В 1936 г. журналист Э. Гард собирался издать в Ленинграде книгу «Потомки», где шла речь и о потомках Салтыкова. Книга в свет не вышла, корректура ее хранится в ИРЛИ, копия – в архиве Макашина. Здесь претензии к мемуарам Константина Михайловича сформулированы еще более откровенно: «Не только из разбросанных по разным журналам и газетам воспоминаний Салтыкова-сына, но даже из выпущенной им в наше время целой книги, – с кропотливым трудом приходится выуживать что-нибудь ценное о великом сатирике как об огромном писателе и большом человеке. Как-то все значительное проходило мимо К. М., а зацепились одни мелочи»[666]. И еще: «…брошюра, в которой сын, смакуя и похихикивая, порочит память своего великого отца». «Но ‹…› он, несомненно, не ведал, что творил. Он даже как будто гордится отрицательными, а порою просто отталкивающими чертами, которые он подсмотрел в своем отце. Перед нами проходит по страницам книги суровый, скучный чиновник, петербургский обыватель – даже не всегда умный и, как правило, бестактный, злой и мелочной»[667]. Далее перечислены отдельные эпизоды из мемуаров, якобы снижающие образ Салтыкова: игра в карты во время участия в процессии на похоронах H. A. Некрасова, недовольство Салтыкова публичными знаками внимания к нему со стороны журналистов, посещение умирающего писателя отцом Иоанном Кронштадтским. Э. Гард был особенно не удовлетворен тем, что автор мемуаров не запечатлел Л. Н. Толстого и И. С. Тургенева, которые бывали в доме его отца[668]. Однако истины ради необходимо сообщить, что ни Толстой, ни Тургенев у Салтыкова в доме не бывали.

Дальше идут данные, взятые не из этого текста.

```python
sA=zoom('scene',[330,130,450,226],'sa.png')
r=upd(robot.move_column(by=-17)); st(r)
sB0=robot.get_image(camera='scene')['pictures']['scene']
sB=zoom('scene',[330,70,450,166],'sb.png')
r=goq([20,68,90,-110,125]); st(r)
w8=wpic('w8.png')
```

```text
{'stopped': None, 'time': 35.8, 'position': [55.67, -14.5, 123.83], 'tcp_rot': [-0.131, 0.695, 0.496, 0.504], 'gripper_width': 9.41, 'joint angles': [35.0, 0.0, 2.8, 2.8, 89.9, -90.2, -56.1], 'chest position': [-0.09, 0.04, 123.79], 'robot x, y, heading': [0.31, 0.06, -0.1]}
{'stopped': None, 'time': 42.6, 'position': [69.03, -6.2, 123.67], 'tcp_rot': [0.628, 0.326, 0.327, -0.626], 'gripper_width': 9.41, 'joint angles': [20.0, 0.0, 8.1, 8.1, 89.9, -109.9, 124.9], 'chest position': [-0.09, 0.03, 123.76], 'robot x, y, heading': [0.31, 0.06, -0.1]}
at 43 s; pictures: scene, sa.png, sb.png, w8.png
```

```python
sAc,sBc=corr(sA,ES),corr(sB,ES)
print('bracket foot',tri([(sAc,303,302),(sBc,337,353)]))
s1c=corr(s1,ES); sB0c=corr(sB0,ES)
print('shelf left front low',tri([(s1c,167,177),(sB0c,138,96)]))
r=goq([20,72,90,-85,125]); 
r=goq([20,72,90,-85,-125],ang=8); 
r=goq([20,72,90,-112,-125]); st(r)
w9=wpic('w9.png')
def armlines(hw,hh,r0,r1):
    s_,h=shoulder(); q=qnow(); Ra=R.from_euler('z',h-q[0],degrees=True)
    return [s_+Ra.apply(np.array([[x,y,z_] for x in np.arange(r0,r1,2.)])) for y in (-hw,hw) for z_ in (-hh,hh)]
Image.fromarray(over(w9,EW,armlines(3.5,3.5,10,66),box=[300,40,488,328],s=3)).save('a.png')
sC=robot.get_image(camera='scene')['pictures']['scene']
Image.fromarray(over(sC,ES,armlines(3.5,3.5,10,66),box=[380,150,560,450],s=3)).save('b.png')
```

И вот – итоговая характеристика, данная K. M. Салтыкову: «Пензяки рекомендуют его как „человека, любившего выпить“. Его родные, отзываясь о нем осторожно, признают, однако, без оговорок, что он был бездарен, мелочен, неинтересен. И сам он о себе: „От отца я унаследовал не его талант, а его болезни“.
Наконец племянница К. М., внучка Щедрина, рассказывает, что вдова Михаила Евграфовича поторопилась купить дом, так как боялась, что если у нее будут „свободные деньги“, – сын проиграет их»[669].